Sekalipun beliau telah sarat dengan berbagai tugas yang diembannya, namun karena tuntutan umat , akhirnya beliau masih juga mengemban amanat umat, dalam wujud kesediaan beliau ikut serta memegang kendali pimpinan Partai Islam Indonesia (PII). Bersama-sama dengan tokoh Muhammadiyah lainnya dan tokoh-tokoh dari Jong Islamieten Bond pada tahun 1938 bersepakat mendirikan sebuah partai Islam dengan nama PII(Partai Islam Indonesia).

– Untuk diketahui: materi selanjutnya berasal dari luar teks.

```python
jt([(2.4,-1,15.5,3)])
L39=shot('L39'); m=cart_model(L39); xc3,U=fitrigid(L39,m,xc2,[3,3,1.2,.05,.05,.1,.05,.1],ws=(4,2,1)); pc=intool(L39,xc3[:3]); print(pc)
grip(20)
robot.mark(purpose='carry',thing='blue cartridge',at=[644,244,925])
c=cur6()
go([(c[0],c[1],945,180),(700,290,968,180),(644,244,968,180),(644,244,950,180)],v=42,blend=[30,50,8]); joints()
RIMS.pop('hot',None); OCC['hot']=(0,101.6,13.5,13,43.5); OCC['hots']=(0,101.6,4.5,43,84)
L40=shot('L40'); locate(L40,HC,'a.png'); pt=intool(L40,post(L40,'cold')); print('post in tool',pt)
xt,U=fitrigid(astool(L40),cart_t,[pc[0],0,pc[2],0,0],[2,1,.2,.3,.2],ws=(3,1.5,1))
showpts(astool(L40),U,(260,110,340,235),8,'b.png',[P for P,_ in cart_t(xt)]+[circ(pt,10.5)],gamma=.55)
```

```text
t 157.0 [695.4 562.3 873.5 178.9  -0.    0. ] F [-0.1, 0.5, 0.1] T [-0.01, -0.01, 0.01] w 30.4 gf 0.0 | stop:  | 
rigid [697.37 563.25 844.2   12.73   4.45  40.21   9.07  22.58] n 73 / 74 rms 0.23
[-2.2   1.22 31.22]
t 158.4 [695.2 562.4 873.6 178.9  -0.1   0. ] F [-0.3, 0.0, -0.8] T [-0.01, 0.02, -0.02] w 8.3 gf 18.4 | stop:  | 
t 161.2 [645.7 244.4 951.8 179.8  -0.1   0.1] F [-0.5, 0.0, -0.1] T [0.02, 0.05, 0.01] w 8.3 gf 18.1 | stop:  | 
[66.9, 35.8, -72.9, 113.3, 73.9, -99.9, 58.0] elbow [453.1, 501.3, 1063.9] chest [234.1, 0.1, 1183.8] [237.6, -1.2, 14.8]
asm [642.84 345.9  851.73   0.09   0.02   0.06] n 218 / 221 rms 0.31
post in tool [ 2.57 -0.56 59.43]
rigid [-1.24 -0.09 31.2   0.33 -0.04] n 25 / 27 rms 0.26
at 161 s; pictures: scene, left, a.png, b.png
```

dalam kongresnya yang pertama, yang berlangsung pad tanggal 11 April 1940 di kota Yogyakarta K.H. Mas Mansyur menyampaikan pidato yang isinya mencerminkan pandangan beliau tentang “Hubungan antara Islam dan Politik”:
Memang Politik dan Islam tidak dapat dipisahkan, sebagaimana gula dan rasa manis yang tak mungkin di pisahkan. begitu pula antara agama dan politik. hanya semenjak jatuhnya kerajaan Islam di Andalusia, semenjak itu pula tangan islam menhjadi tidak laras (cocok) lgi untuk memegang politik. lama kelemaan umat islam tidak mengerti sama sekali apa arti politik itu. mereka benar, masih mengakui Muhammad SAW. sebagai junjungannya, Al qur’an sebagai kitabnya, dan kiblatnya tidak berubah. tapi hanya itu saja yang mereka jalani. padahal perintqh tuhan, umat islam harus cukup mengurus segala kebutuhanhidup di dunia sampai di akhirat nanti”. (Subagijo LN, KH. Mas mansur, pembaharu Islam di Indonesia:36).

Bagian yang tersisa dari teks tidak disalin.